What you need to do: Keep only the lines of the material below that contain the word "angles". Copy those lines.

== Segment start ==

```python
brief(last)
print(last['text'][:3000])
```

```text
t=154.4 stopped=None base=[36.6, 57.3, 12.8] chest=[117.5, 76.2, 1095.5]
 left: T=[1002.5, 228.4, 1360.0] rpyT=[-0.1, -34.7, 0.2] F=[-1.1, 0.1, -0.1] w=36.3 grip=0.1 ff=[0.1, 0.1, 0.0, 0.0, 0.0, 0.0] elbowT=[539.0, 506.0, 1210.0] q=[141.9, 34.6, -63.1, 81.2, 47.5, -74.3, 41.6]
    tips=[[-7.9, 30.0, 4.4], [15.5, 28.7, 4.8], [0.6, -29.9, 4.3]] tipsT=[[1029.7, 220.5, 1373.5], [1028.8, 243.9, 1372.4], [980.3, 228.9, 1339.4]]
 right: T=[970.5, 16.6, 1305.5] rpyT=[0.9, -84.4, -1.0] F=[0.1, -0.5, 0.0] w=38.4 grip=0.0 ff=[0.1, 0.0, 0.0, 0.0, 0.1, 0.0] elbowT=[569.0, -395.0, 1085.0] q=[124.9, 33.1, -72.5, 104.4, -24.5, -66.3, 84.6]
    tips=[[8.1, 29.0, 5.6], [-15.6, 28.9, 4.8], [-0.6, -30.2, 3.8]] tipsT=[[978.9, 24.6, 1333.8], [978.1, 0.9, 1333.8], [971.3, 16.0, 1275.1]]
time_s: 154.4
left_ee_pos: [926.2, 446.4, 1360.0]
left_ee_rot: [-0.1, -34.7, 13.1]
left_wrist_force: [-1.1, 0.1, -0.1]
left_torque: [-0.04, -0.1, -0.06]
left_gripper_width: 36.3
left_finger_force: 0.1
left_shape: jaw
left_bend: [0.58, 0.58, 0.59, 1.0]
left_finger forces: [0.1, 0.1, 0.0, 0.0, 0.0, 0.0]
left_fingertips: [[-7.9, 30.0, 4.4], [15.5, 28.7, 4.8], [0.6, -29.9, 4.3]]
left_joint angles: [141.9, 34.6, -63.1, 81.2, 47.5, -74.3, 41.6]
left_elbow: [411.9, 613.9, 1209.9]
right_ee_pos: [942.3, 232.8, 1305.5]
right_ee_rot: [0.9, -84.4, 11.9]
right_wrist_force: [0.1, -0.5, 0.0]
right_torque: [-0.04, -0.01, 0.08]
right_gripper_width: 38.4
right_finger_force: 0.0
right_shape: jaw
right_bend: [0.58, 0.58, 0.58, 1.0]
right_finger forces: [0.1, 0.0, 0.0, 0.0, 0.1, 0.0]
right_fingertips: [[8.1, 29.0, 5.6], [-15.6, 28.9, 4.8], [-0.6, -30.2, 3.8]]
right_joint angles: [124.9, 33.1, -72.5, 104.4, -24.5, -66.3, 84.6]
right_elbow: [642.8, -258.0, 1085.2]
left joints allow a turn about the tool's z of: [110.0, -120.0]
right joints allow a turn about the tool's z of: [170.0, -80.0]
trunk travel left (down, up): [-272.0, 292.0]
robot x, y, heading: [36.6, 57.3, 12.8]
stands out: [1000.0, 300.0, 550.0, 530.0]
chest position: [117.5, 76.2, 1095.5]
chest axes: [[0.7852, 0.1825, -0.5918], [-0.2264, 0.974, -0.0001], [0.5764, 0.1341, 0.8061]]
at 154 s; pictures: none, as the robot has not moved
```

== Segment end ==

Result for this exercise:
left_joint angles: [141.9, 34.6, -63.1, 81.2, 47.5, -74.3, 41.6]
right_joint angles: [124.9, 33.1, -72.5, 104.4, -24.5, -66.3, 84.6]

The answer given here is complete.